Re: editor's note on the navigator property

> On Jul 17, 2017, at 6:42 AM, David Singer <singer@mac.com> wrote:
> 
> I don’t understand this editor’s note in the draft:
> 
> "the doNotTrack property which now appears to be useless”
> 
> Why is it useless?  It computes the header that would be sent to the domain of the requestor. The result is impacted by (at least):
> 
> a) the user’s general preference
> b) whether there is a web-wide exception that I have requested and been granted (ok, this is something I both should know and could verify in other ways)
> c) whether I am embedded in a site that has requested a site-specific exception that includes me (OK, I could try to confirm the duplet formed by the top-level browsing context and me, and confirm that exception, but what a hassle)
> 
> There are (at least) these three to check, and I don’t believe a script has any other way to get (a).
> 
> What am I missing?

The doNotTrack property originally contained the user's general preference.

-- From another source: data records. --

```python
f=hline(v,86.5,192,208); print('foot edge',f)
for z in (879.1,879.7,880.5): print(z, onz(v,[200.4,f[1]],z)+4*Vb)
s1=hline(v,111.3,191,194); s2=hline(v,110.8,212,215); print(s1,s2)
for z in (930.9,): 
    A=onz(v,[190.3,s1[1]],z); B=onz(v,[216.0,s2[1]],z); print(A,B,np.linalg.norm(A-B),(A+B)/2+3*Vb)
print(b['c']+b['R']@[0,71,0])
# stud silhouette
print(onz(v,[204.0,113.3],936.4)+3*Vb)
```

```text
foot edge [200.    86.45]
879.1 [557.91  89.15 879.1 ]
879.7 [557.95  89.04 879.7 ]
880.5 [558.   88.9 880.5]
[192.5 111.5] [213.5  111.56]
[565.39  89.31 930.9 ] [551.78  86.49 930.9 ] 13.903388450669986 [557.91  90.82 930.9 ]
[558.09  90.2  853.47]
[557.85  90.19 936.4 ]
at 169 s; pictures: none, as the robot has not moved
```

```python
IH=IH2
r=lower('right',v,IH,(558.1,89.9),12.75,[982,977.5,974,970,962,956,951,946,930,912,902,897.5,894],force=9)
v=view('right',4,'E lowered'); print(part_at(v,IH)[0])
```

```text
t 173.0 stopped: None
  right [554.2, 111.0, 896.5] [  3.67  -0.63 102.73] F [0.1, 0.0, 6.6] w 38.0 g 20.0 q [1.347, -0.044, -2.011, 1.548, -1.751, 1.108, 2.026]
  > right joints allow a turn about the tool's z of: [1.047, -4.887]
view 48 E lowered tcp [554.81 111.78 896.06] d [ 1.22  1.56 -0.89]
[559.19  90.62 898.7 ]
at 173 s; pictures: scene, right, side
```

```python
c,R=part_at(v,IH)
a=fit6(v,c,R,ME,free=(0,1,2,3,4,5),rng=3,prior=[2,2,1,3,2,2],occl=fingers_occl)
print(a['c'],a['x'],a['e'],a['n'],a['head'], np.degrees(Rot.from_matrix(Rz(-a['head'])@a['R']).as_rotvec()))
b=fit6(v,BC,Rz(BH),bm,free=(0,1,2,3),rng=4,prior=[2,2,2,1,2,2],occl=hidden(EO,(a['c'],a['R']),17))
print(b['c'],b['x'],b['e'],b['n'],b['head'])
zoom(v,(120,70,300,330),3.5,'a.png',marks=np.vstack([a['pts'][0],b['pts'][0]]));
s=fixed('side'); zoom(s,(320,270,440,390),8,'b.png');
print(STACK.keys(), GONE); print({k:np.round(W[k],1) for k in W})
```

Later it was changed to be a dynamic value based on what DNT value would
be sent to the document's domain.  The problem is that the DNT value sent
to a given domain might be site-specific, so it depends not only on the
document's domain but also the context in which the domain is referenced.

In order to be useful to scripts, the value should be defined with respect
to the tuple [context, target]:

  context = top-level browsing context (if the document is within an iframe)
  target  = current browsing context (domain of the effective script origin)

and then it would be usable for things like scripts within iframes.

In any case, the definition needs to be improved so that this
is clear to browser developers expecting to implement the property.
Also, we should note that the property might only be set when the
browsing context is loaded, so don't expect it to change immediately
after calling the storeException API.